Monday, February 2, 2009

A new winter month
















For Today... February 2, 2009


Outside my window… The sun is rising and the skies are clear after days of grey and dismal. It makes my heart sing. I can live with the cold but I miss the sunshine so much when it hides from me.

I am thinking….It is a new day and a new week. This week I want to make more opportunities for solitude. I found last week that I truly suffered for lack of solitude. I know it is mine if I make a conscious effort for it.

From the learning rooms....I am learning that mothering does not stop when our children are grown. I am learning that mothering becomes even more difficult because grown children cannot be sent to their rooms for a time out or grounded because of misbehaver. I am learning that it is my responsibility to pray for them and allow them to make their own mistakes and learn from them. This is a very hard lesson for me.

I am thankful for …. My retirement which gives me 24 hours a day to choose what I will fill my days with. I am thankful for all the modern conveniences that I so often take for granted, like the furnace that keeps the house warm, the hot water that comes from the faucet on demand and most of all for indoor plumbing. On these cold days I can’t imagine having to use outdoor plumbing.


From the kitchen….. All is quiet for now. Morning is not a time when I can wrap my mind around food. I have some cube steaks.(tenderized round steak, I believe) in the frig which will probably be our dinner. Also there is a beautiful head of Cauliflower and fresh carrots that will most likely accompany the meat. But then my mind must decide on pasta, potato, or rice. Later…….. I will put it all together in my mind before deciding.
I saw a recipe for wonderful French onion soup on TV over the weekend that I would love to make but it takes over 4 hours total to make it and I do not have time to devote to it today.

I am wearing…. Black dress slacks, a short sleeved mock turtle neck top and a brocade blazer because I am soon to go out. I have on warm socks and comfortable shoes as I will most likely be doing a fair share of walking today.

I am reading…. I am still reading Knit Two by Kate Jacobs. I am over half way through. I need to finish it this week because it is due at the library by week’s end. It is a nice book but my mind is so full of other things so that it is not holding my attention well

I am hoping..that I can put all my trust in the Lord, knowing he will meet my every need. That I will quickly lay aside worry and dwelling on the unsure things that come into my days.

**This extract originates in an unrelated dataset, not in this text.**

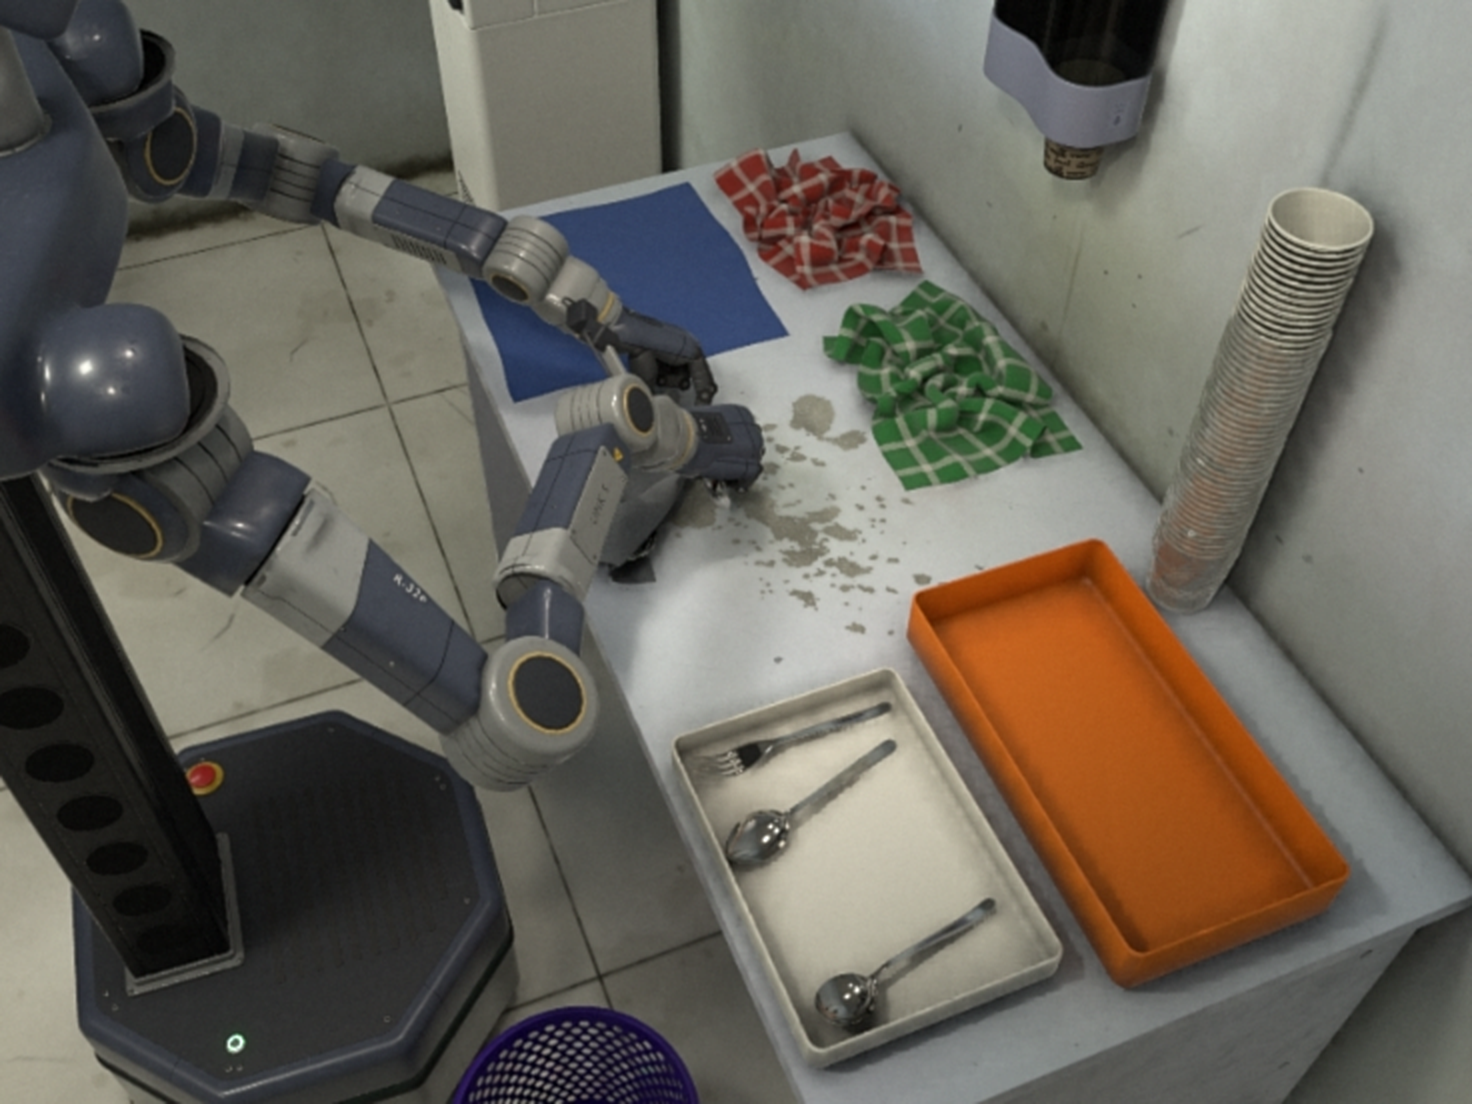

I am creating…. Fronts for greeting cards. These are done by doing paper embroidery patterns. The current ones are done on navy blue cardstock and the colors of the threads “pop” with the dark cardstock.
I have perhaps 2 dozen different patterns pricked and ready for embroidery. It is slow work but I find it almost meditative. It is rewarding knowing that in the end, they will become cards to be sent out and hopefully bless others as well.

I am hearing… classical music from the radio. I am thankful that we have such a good public radio station giving me a wonderful range of music for just the flip of the switch. I have come to so appreciate classical music.

Around the house… nothing much is happening yet. The kitties and dog have been fed, and now are watching birds from the windows or settling in for a morning nap.

One of my favorite things…the smell of clean sheets. Today I stripped the beds and put the clean sheets on the bed. What a wonderful fragrance they are. I was tempted to crawl back in bed.

A few plans for the rest of the week….will include art class at the senior center and hopefully if the weather and roads permit a trip to our favorite supplier of popcorn. It is a trip of almost 80 miles one way and could be enjoyable. If I go I will stop along the way at a nice sewing center and pick up some additional colors of machine embroidery floss to use on the paper embroidery I am currently working on. They are made for machine embroidery but work well with fine beading needles and make things so lovely.

Here is a picture thought I am sharing with you Sunrises and sunsets were meant to bring us back to our center and remind us that things in our lives should be more simple.

1 comment:

  1. Sally Ann, I so agree with you about mothering doesn't stop when the kids grow up and leave home. The hardest thing for me to do was cut the apron string and let them learn from their mistakes. God was my crutch I leaned on when I wanted to rush in and take over for them.
    Can't wait to see your cards they sound so neat.